I feel so much for all who are suffering in such loneliness and pain that they want to give up. It is so fudging hard to live on this planet for many people. The thing I intuited, during my own dark journey, before I started studying Christian Spiritism, was that it would be incredibly selfish to leave my loved ones by taking my own life.
ALSO, that IF I had left this life intentionally, it wouldn’t let me off the hook – Somehow I knew, or remembered, that I would have to come back to do this lesson of loneliness and feeling separate all over again. Probably another turn at life would carry with it a higher level of difficulty than I have experienced this time around. Christian Spiritism does confirm this earlier intuition that I had which kept me here on the planet then.
Finding Purpose and Love
My parents had a friend, when I was little, whom we visited one day. I remember him as being a quadriplegic and a painter. I watched him paint with a brush in his mouth, making art. He was a lovely, friendly man that seemed to be enjoying life. Despite everything, he found his way in the world, found a purpose. I would like to think that I could do that – find a way to live happily and have a purpose no matter what happens in life.
The reason I tell my story here is because I would like to hold all people, suffering in darkness, in my arms and encourage them to try, try, try to hang in there. I would like to hold them until each one can rebuild a new purpose in life, find a new mission that can give their lives meaning.
I do not know how atheists make it through these tough times, and imagine that many don’t. To them, I would advise that if they are feeling desperate, they should try to open themselves to the possibility that there is a divine spark inside each one of us. That seed has the code of life within it, guiding us if we are willing to listen very closely. Personally, from my studies and my intuition, I believe it is that spark that flickers, even in the hearts of the staunchest non-believers, which keeps them going.
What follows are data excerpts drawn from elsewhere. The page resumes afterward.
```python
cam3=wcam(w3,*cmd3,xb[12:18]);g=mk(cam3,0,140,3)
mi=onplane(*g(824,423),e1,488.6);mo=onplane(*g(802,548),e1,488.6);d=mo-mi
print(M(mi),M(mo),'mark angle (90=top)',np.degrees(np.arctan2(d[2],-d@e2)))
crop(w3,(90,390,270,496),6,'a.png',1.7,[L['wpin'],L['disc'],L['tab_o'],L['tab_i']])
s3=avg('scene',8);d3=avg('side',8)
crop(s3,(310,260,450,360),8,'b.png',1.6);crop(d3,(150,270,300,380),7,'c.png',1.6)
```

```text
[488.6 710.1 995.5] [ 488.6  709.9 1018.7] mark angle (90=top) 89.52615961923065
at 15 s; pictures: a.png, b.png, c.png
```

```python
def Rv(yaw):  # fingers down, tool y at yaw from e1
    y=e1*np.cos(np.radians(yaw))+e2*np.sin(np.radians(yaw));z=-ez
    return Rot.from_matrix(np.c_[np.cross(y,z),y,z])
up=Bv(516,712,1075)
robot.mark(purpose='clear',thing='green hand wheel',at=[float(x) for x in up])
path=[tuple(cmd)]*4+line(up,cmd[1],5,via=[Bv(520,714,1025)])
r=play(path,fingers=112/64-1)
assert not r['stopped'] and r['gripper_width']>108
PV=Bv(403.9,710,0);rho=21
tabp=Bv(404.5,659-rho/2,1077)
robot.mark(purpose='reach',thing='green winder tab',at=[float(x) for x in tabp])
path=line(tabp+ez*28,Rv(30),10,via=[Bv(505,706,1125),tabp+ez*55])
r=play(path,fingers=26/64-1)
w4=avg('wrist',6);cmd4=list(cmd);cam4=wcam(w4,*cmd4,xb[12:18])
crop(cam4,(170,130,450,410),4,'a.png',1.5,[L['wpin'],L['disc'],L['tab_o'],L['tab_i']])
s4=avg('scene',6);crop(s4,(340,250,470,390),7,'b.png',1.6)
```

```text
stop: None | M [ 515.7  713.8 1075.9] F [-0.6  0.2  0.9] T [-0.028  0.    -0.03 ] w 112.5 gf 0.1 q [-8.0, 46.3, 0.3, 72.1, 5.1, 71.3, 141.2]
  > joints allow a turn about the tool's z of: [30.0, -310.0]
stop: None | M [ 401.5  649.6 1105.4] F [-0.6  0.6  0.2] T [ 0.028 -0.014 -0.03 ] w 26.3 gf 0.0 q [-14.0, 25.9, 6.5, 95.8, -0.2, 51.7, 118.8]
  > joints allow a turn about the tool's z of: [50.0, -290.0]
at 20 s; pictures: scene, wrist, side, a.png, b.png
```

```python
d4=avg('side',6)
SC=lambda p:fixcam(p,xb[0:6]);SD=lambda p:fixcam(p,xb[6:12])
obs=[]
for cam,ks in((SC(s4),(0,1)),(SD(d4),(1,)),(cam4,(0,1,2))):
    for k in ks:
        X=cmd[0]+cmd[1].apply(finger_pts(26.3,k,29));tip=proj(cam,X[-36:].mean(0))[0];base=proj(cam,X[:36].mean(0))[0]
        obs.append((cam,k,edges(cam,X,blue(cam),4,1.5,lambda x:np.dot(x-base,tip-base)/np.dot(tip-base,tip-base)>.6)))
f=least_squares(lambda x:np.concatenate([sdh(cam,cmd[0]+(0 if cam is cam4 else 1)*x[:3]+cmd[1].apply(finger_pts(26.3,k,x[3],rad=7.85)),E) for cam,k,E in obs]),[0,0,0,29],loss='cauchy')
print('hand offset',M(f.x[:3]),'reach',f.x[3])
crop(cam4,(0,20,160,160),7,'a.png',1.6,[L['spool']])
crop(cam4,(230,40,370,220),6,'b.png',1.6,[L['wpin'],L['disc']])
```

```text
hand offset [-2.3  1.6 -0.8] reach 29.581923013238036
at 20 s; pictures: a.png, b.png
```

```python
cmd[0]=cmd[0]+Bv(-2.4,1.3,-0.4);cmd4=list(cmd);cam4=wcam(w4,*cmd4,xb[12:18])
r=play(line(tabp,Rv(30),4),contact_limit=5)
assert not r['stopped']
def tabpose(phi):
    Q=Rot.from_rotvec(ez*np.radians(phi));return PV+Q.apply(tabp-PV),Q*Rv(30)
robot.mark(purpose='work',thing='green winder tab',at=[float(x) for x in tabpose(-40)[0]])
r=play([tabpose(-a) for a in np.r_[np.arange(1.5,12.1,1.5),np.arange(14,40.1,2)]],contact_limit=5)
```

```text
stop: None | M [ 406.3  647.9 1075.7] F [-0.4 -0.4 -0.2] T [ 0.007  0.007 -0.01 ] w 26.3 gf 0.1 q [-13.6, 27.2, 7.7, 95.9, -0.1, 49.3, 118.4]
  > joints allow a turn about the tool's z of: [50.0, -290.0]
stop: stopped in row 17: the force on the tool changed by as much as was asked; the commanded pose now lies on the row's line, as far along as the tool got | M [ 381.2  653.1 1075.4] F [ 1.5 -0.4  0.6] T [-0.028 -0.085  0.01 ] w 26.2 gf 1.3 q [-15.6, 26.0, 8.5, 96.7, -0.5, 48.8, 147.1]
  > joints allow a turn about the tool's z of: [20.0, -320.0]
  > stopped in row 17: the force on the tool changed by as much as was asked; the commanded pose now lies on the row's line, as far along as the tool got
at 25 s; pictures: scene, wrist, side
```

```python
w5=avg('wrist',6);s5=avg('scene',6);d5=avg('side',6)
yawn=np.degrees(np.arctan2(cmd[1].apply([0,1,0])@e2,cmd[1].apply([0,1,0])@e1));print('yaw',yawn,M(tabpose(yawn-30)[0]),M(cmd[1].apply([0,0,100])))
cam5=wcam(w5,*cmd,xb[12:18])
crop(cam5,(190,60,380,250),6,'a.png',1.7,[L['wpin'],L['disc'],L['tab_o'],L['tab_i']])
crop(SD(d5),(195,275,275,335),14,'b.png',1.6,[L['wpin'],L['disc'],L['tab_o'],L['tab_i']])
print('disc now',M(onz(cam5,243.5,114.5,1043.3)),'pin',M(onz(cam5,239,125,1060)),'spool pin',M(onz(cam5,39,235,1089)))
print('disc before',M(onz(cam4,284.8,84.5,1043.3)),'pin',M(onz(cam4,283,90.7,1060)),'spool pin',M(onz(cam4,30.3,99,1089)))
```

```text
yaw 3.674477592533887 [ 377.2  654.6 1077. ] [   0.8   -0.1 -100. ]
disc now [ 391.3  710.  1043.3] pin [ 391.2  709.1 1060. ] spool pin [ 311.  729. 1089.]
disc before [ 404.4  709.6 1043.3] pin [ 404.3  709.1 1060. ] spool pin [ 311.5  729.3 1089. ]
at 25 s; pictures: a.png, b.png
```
I do believe that we can get a great deal of support out of a spiritual practice that helps us understand why we suffer and the benefits of sticking it out. However, regardless of spiritual belief or non-belief, one simple thing that we can ALL do for one another is to check in with those around us. Even a smile to a someone, or the opportunity to ask, “Are you okay?” or lending an ear for a bit, could make all the difference to someone. We do not know. It is good to keep an eye on one another and put the support out there when we can, with all our heart.
If you are suffering, contemplating suicide, and you are capable:
- Ask others for help
- See a counselor
- Ask for help
- Deepen or begin a spiritual practice
- PRAY for help
- Change your routine
- Ask for help
- Call a hotline if you are close to leaving life early
- Ask for help
- Find reasons to wait until tomorrow, whatever your reasons may be
- Ask for help
Eventually, your suffering will end.
Eventually, you will be surrounded with love and new purpose.
Hang in there!
With time all fallen angels will mend their wings and fly again.